The all-volunteer rescue team responded to the scene, assessed the situation, treated the wounded and organized relief efforts, prioritizing and managing the crisis amid the chaos.
“The whole intent of this is to overwhelm the team,” said Travis Baker, field team member who organized the training. “Usually, like last night, we have one subject and we had 10-12 rescuers that go out. But when there are situations like this scenario, with 18 subjects, the resources become very strained and we can't operate in a mode that we're used to operating in. It's important for us to train in that mode once in a while because stuff like this does happen.”
The simulation situation reflected very closely to the lightning strike that injured 16 people this summer at Mount Bierstadt. From 2005-14, Colorado was the third highest in the nation for lightning-caused fatalities, with 17 people killed by lightning.

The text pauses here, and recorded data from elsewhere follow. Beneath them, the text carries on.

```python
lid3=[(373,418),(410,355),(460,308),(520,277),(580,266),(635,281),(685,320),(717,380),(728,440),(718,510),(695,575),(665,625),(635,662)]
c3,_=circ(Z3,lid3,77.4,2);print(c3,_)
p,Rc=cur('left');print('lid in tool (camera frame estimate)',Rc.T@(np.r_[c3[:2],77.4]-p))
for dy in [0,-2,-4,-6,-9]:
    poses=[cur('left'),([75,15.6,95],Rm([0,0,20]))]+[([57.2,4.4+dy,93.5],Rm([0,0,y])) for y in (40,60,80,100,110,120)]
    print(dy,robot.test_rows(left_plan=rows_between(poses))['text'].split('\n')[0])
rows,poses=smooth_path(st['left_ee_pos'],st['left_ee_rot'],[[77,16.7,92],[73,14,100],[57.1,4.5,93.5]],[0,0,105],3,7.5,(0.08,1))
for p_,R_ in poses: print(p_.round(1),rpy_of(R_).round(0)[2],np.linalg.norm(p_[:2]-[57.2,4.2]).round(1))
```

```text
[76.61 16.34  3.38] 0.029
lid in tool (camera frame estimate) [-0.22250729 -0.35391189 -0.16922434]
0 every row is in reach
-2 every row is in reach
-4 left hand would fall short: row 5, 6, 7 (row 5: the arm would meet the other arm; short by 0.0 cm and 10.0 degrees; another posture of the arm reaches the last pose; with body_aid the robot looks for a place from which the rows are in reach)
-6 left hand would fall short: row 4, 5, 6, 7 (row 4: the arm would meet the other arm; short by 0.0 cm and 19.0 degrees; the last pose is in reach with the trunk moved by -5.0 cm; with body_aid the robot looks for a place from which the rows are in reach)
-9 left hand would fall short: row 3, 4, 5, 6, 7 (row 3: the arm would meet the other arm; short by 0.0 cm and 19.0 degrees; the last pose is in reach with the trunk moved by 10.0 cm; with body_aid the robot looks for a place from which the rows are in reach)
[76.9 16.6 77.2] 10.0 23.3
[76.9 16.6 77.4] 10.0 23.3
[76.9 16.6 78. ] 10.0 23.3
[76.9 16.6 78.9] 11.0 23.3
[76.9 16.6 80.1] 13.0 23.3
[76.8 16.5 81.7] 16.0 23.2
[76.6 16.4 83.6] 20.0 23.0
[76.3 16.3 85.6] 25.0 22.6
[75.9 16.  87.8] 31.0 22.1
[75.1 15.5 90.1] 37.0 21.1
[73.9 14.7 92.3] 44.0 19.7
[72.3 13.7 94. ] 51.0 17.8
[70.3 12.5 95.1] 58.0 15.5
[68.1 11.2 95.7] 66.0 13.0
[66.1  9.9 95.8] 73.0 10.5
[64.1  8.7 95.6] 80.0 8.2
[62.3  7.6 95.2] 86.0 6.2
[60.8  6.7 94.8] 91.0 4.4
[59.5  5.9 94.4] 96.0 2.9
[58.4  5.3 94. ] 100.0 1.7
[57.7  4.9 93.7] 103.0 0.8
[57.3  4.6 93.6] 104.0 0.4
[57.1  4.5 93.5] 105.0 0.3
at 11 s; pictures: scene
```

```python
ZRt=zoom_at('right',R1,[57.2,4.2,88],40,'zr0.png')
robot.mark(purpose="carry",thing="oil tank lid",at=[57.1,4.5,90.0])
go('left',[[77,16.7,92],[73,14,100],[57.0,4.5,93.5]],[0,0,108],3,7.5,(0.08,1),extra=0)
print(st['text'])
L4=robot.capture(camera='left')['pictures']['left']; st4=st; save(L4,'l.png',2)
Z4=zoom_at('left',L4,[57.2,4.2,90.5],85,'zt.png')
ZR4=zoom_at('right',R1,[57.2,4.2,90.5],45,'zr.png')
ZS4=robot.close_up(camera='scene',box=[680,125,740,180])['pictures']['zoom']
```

“It's not that we're training for a lightning strike, it's that we're training for any scenario that involves enough victims to cause us to be overwhelmed,” Baker said.
Douglas County Search and Rescue is a nonprofit, all volunteer team dedicated to providing search, rescue and emergency response to the citizens of Douglas County. It was formed in September of 1998 and deployed on its first mission Feb. 10, 1999, when two dirt bike riders were missing in Rampart Range. The missing bikers were located cold, but alive, in near-blizzard conditions by team members.
Bill Clendenning, who has been a team member since the unit was formed in 1998, said that the Castlewood Canyon scenario was unique because of the number of casualties required the rescue team to problem solve how to get the mass of people down from atop the canyon.
“We never know what's going to happen and the more experience the team has, the better equipped we are to deal with any incident that comes up,” Clendenning said. “If we do come up with a mass casualty, we've experienced that. If we come up with something less, we can put that knowledge and training into play.”